Pour les résistants à l’hitlérisme, 1945 aurait pu être l’an 0, celui de tous les espoirs. Or, en tant qu’Allemands, ils sont méprisés par les Alliés, et exclus de l’exercice du pouvoir en faveur d’ex-nazis – qui aux yeux des vainqueurs en ont l’expérience. L’après-guerre fut pour les opposants au nazisme un cauchemar continué. C’est le titre sans équivoque et le thème du dernier roman de Hans Fallada, écrit à chaud entre 1945 et 1946.

Largement autobiographique, le livre présente un couple, les Doll. Il est écrivain et a connu le succès. Elle est beaucoup plus jeune que lui. Le nazisme ne les a pas séduits.

Les Russes approchent de leur village de l’Est, et les Doll s’apprêtent à les recevoir en libérateurs. Ils leur démontreront, par leur seule existence et la qualité de leur accueil, que tous les Allemands n’étaient pas nazis, qu’il y en eut qui résistèrent, de bons Allemands, de braves gens.

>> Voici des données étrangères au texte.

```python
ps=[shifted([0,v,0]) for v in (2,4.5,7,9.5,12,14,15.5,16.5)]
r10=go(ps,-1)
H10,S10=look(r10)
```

Le ridicule de cet espoir ne tarde pas à leur sauter aux yeux. Au titre d’intellectuel, l’homme est étonnamment nommé maire de sa localité. A ce titre, il châtie d’anciens nazis, ce qui déplaira finalement à tout le monde. Le couple partira pour Berlin, ville dévastée, où ils possèdent un appartement qu’ils comptent bien récupérer. Bien sûr, cet appartement a été pillé, et il a été réquisitionné par le service de l’aide au logement.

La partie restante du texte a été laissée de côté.